Я должен был появиться только один раз за пятьдесят пфеннигов, маршируя впереди большого цыганского выхода.
Я стоял на заднем плане, цыгане позади меня.
Напротив меня с другой стороны стоял директор, игравший старого судебного пристава Педро.
Когда он поднимал правую руку, это было знаком для меня немедленно начать марш и после трех барабанных дробей снова исчезнуть таким же образом. Это было очень просто; ошибиться было невозможно.
Я обнаружил блестящие пуговицы сразу после репетиции. Маме пришлось их пришивать для меня. Их было более тридцати; они полностью не умещались на моем жилете.
Днем мне принесли шляпу с белым пером. Она была выставлена в окно как реклама и сделала свое дело.
Мне нужно было приготовиться за четверть часа до начала выступления.
Жена директора встретила меня с сияющим лицом, потому что зрительный зал был уже настолько заполнен, что несколько «коробок», были быстро поставлены впереди по цене десять центов за место. Их тоже быстро продали.
Отец, мать и бабушка получили бесплатные места.
В тот день я был очень ценным ребенком. Это отношение вокруг меня распространилось настолько, что жена режиссера почувствовала желание положить мне пять новых пенни в правый карман брюк, перед открытием занавеса. Это значительно повысило мою уверенность и мой творческий энтузиазм.
И вот они, великие, возвышенные моменты моего дебюта на первой сцене.
События первого действия происходили в Мадриде. Я не имел к этому никакого отношения. Я сидел в гримерной и слушал, что говорят на сцене. Меня позвали туда.
Я пристегнул барабан, надел шляпу с перьями и отправился к своим пейзанам.
Дон Фернандо и Донна Клара вместе с остальными стояли на сцене.
Пристав замка Педро, который должен был подать мне сигнал, прислонился к заднему фону. Он увидел, как я иду таким энергичным шагом, и отчего-то решил, что я направляюсь прямо на подиум. Поэтому он быстро поднял правую руку, чтобы этого не допустить.
Но я воспринял это, разумеется, как знак поддержки, хотя цыган еще не было позади меня, и начал свою барабанную дробь, маршируя по сцене кругами.
Дон Фернандо и Донна Клара застыли в шоке.
«Мошенник!» – крикнул судебный пристав, когда я проходил мимо него.

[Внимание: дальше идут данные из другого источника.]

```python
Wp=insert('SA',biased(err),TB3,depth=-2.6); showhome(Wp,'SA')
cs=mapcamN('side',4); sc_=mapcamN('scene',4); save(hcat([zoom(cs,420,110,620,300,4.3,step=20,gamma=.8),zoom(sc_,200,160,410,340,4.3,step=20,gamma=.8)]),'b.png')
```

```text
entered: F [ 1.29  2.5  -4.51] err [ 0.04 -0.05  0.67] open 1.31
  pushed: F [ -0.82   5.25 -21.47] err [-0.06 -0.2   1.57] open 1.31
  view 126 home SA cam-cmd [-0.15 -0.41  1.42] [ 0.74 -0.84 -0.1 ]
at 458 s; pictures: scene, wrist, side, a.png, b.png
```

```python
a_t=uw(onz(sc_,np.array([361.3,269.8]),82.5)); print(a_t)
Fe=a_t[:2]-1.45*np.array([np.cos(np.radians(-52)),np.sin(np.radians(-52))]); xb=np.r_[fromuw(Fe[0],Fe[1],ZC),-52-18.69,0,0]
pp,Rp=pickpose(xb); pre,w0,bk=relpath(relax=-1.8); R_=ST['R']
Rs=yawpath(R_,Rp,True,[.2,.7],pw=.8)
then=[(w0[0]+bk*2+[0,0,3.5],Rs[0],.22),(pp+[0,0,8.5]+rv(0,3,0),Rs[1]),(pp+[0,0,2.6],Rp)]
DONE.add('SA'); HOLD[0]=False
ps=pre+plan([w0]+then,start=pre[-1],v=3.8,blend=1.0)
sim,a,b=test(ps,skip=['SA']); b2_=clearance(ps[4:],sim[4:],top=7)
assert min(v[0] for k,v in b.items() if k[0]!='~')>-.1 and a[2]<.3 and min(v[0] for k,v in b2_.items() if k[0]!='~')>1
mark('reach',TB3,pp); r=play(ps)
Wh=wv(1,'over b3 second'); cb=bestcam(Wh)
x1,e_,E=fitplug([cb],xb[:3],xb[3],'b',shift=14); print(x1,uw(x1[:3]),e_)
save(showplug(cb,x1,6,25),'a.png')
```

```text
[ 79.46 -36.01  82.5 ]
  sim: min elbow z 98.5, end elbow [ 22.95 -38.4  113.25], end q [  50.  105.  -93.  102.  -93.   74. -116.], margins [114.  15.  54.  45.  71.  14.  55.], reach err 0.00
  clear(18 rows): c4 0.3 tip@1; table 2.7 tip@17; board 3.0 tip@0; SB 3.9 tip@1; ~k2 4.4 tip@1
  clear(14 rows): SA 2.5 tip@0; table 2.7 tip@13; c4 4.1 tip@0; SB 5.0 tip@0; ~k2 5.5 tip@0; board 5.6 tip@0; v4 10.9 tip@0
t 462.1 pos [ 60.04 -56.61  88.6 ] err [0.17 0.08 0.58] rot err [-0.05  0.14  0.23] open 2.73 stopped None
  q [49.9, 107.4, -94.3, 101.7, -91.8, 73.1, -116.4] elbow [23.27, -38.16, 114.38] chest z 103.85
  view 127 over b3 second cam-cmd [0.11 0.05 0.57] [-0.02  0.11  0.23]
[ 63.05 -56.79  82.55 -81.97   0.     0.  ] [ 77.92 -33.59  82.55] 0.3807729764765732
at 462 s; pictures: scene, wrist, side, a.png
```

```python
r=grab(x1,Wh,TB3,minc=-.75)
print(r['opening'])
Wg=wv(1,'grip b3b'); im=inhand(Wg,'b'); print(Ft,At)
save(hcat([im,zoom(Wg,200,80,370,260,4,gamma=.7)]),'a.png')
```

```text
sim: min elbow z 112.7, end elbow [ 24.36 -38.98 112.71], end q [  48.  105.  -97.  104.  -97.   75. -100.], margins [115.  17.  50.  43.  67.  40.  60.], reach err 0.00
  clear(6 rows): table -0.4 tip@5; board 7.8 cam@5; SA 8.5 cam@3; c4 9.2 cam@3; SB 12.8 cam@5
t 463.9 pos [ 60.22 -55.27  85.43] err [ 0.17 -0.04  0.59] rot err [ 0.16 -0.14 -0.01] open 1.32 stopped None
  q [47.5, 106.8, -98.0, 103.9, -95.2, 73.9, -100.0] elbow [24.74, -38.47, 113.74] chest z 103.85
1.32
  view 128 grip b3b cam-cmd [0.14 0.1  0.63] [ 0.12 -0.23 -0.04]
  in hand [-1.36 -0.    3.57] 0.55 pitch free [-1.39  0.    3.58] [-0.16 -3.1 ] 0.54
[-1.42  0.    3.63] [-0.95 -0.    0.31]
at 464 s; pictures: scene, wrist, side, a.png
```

Он возник из-за заднего фона, чтобы ухватить меня и утянуть, но я уже прошел мимо него.
На каждом шагу мне жестами велели остановиться и уйти; но я настаивал на том, о чем договорились прежде, а именно три прохода по сцене.
«Мошенник!» – закричал судебный исполнитель, когда я проходил мимо него во второй раз, и сделал это так громко, что, несмотря на барабанную дробь, его можно было слышно по всему залу.
Оттуда ответили громким смехом, но я уже начал свой третий раунд.